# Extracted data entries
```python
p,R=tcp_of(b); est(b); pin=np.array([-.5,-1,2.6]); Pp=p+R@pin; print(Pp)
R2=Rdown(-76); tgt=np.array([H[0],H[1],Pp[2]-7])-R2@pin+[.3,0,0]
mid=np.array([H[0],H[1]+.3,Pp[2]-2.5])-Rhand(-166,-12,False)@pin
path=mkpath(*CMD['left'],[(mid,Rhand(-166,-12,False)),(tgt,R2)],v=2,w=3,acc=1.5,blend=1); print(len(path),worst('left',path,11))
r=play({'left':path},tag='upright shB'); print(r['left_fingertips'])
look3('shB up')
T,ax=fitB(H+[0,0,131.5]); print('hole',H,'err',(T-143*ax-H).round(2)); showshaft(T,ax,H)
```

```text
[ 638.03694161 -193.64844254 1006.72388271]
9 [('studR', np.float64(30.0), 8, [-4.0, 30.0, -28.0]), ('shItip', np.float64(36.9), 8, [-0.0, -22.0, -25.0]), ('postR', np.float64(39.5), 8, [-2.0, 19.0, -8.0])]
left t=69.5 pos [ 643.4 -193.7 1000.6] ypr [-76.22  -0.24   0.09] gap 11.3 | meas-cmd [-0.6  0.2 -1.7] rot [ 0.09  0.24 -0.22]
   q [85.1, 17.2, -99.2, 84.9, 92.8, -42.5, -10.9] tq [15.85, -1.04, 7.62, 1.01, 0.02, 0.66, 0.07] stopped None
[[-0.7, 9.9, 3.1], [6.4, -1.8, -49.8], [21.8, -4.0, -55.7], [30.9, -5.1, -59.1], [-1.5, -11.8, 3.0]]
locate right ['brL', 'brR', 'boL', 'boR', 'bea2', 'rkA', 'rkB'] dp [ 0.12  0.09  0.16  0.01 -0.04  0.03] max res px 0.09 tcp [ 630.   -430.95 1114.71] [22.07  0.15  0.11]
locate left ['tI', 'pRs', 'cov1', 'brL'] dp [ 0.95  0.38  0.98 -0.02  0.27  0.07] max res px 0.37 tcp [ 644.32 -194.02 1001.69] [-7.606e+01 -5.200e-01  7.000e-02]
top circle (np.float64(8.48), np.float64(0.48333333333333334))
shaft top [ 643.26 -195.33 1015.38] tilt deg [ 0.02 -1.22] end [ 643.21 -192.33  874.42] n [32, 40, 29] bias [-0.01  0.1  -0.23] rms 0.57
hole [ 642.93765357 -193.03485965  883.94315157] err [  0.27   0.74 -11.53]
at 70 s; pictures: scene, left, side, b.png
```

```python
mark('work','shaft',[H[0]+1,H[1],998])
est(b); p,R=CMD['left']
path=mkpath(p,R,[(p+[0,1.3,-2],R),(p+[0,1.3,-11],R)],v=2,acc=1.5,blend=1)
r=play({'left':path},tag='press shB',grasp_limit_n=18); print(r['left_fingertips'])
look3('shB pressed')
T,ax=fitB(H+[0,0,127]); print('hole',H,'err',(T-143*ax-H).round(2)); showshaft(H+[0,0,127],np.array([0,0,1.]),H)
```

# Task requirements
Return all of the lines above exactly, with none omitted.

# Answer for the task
```python
p,R=tcp_of(b); est(b); pin=np.array([-.5,-1,2.6]); Pp=p+R@pin; print(Pp)
R2=Rdown(-76); tgt=np.array([H[0],H[1],Pp[2]-7])-R2@pin+[.3,0,0]
mid=np.array([H[0],H[1]+.3,Pp[2]-2.5])-Rhand(-166,-12,False)@pin
path=mkpath(*CMD['left'],[(mid,Rhand(-166,-12,False)),(tgt,R2)],v=2,w=3,acc=1.5,blend=1); print(len(path),worst('left',path,11))
r=play({'left':path},tag='upright shB'); print(r['left_fingertips'])
look3('shB up')
T,ax=fitB(H+[0,0,131.5]); print('hole',H,'err',(T-143*ax-H).round(2)); showshaft(T,ax,H)
```

```text
[ 638.03694161 -193.64844254 1006.72388271]
9 [('studR', np.float64(30.0), 8, [-4.0, 30.0, -28.0]), ('shItip', np.float64(36.9), 8, [-0.0, -22.0, -25.0]), ('postR', np.float64(39.5), 8, [-2.0, 19.0, -8.0])]
left t=69.5 pos [ 643.4 -193.7 1000.6] ypr [-76.22  -0.24   0.09] gap 11.3 | meas-cmd [-0.6  0.2 -1.7] rot [ 0.09  0.24 -0.22]
   q [85.1, 17.2, -99.2, 84.9, 92.8, -42.5, -10.9] tq [15.85, -1.04, 7.62, 1.01, 0.02, 0.66, 0.07] stopped None
[[-0.7, 9.9, 3.1], [6.4, -1.8, -49.8], [21.8, -4.0, -55.7], [30.9, -5.1, -59.1], [-1.5, -11.8, 3.0]]
locate right ['brL', 'brR', 'boL', 'boR', 'bea2', 'rkA', 'rkB'] dp [ 0.12  0.09  0.16  0.01 -0.04  0.03] max res px 0.09 tcp [ 630.   -430.95 1114.71] [22.07  0.15  0.11]
locate left ['tI', 'pRs', 'cov1', 'brL'] dp [ 0.95  0.38  0.98 -0.02  0.27  0.07] max res px 0.37 tcp [ 644.32 -194.02 1001.69] [-7.606e+01 -5.200e-01  7.000e-02]
top circle (np.float64(8.48), np.float64(0.48333333333333334))
shaft top [ 643.26 -195.33 1015.38] tilt deg [ 0.02 -1.22] end [ 643.21 -192.33  874.42] n [32, 40, 29] bias [-0.01  0.1  -0.23] rms 0.57
hole [ 642.93765357 -193.03485965  883.94315157] err [  0.27   0.74 -11.53]
at 70 s; pictures: scene, left, side, b.png
```

```python
mark('work','shaft',[H[0]+1,H[1],998])
est(b); p,R=CMD['left']
path=mkpath(p,R,[(p+[0,1.3,-2],R),(p+[0,1.3,-11],R)],v=2,acc=1.5,blend=1)
r=play({'left':path},tag='press shB',grasp_limit_n=18); print(r['left_fingertips'])
look3('shB pressed')
T,ax=fitB(H+[0,0,127]); print('hole',H,'err',(T-143*ax-H).round(2)); showshaft(H+[0,0,127],np.array([0,0,1.]),H)
```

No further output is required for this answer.